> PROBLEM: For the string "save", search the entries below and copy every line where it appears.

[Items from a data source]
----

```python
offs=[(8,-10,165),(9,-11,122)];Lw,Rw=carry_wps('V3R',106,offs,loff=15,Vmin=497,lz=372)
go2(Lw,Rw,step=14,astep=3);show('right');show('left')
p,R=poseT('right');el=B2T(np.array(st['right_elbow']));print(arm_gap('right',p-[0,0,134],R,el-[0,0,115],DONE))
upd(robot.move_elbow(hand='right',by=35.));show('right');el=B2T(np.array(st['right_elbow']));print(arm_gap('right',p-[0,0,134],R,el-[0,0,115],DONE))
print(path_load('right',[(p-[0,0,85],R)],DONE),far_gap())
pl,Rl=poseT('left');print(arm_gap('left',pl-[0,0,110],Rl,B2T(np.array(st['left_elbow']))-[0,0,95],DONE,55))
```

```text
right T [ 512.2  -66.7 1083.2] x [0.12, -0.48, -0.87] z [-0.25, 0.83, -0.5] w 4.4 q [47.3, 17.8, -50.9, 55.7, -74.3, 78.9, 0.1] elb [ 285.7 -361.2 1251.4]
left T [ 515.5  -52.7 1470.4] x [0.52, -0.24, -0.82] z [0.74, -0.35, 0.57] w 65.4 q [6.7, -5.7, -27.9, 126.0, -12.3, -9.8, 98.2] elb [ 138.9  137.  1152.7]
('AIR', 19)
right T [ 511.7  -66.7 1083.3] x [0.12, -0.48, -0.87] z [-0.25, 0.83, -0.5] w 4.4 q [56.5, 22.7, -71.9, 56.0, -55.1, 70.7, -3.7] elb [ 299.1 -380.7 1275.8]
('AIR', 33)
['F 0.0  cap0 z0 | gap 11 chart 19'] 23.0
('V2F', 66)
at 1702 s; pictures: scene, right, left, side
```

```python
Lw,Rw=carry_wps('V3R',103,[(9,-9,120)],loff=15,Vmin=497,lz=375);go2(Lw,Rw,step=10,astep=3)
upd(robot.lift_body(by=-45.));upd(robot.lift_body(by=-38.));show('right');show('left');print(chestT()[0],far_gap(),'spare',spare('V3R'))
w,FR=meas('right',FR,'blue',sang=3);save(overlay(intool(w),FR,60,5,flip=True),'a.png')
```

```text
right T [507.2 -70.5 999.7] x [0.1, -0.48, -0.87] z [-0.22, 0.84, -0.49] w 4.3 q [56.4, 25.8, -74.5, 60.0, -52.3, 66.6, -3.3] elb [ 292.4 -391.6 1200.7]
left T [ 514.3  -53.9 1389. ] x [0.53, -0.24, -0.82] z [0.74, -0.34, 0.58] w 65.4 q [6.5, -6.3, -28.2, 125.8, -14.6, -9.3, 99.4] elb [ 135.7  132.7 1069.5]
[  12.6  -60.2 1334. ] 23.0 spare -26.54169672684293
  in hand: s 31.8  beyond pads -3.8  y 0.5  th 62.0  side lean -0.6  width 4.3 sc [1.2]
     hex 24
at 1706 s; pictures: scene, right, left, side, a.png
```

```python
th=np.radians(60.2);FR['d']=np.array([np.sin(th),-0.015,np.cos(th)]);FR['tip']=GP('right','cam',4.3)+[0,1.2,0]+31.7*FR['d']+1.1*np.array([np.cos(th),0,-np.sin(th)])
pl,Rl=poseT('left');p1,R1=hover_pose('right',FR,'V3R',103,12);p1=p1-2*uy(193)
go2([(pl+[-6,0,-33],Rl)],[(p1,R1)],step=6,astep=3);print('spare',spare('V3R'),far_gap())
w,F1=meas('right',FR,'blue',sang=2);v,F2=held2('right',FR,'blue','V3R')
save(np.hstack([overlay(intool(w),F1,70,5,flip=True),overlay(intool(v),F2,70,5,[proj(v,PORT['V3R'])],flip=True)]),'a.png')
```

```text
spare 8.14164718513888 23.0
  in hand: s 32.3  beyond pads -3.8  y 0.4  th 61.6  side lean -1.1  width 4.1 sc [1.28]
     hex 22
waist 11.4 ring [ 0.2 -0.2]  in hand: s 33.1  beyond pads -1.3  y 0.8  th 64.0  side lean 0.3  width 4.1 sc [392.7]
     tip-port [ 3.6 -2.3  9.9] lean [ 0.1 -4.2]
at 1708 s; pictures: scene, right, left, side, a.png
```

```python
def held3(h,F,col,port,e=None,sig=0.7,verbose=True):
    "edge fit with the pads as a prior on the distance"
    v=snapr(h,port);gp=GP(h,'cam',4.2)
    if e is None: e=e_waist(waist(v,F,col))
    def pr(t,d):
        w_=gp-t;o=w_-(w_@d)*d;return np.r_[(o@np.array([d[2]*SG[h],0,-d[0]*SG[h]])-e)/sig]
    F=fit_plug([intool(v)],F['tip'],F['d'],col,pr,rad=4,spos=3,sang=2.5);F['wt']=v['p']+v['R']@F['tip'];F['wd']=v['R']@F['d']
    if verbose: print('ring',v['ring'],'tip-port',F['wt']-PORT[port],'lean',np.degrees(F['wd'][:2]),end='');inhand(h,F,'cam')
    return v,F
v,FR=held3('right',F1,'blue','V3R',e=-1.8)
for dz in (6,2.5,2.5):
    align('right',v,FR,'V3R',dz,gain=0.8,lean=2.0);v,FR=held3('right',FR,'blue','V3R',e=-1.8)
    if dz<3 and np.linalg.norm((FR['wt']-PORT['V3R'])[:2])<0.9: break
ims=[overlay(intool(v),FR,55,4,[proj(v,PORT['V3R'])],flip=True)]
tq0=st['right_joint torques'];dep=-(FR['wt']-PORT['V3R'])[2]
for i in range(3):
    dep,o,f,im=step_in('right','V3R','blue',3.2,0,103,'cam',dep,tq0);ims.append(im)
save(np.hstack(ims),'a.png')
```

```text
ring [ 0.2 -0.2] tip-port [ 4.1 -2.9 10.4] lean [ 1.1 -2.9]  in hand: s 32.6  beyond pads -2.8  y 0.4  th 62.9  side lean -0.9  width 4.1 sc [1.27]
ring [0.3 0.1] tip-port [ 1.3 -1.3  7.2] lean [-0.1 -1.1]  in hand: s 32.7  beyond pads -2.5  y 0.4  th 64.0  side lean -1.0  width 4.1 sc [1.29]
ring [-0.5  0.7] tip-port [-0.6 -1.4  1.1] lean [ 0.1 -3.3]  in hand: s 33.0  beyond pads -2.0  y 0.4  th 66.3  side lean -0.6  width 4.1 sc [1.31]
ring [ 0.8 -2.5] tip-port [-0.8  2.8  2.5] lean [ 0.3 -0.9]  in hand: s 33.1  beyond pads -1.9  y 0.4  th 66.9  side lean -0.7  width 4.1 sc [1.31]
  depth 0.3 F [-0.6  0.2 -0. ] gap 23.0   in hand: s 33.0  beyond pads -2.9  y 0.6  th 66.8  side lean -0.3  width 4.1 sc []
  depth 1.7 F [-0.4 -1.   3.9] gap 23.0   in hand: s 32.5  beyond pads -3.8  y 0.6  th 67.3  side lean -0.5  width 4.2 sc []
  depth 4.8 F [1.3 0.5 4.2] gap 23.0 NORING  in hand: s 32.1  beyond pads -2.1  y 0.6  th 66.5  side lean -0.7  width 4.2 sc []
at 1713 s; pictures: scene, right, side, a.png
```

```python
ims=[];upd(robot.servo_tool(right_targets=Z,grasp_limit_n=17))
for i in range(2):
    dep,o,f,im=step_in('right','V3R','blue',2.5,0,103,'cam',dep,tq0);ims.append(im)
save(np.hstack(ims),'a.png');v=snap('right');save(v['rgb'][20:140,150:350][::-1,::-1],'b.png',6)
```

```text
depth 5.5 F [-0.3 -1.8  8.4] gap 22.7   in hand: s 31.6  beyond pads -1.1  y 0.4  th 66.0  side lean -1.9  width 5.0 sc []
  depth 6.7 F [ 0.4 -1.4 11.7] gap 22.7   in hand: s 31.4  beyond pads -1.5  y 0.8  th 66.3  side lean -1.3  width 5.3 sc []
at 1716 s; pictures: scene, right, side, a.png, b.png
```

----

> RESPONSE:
w,FR=meas('right',FR,'blue',sang=3);save(overlay(intool(w),FR,60,5,flip=True),'a.png')
save(np.hstack([overlay(intool(w),F1,70,5,flip=True),overlay(intool(v),F2,70,5,[proj(v,PORT['V3R'])],flip=True)]),'a.png')
save(np.hstack(ims),'a.png')
save(np.hstack(ims),'a.png');v=snap('right');save(v['rgb'][20:140,150:350][::-1,::-1],'b.png',6)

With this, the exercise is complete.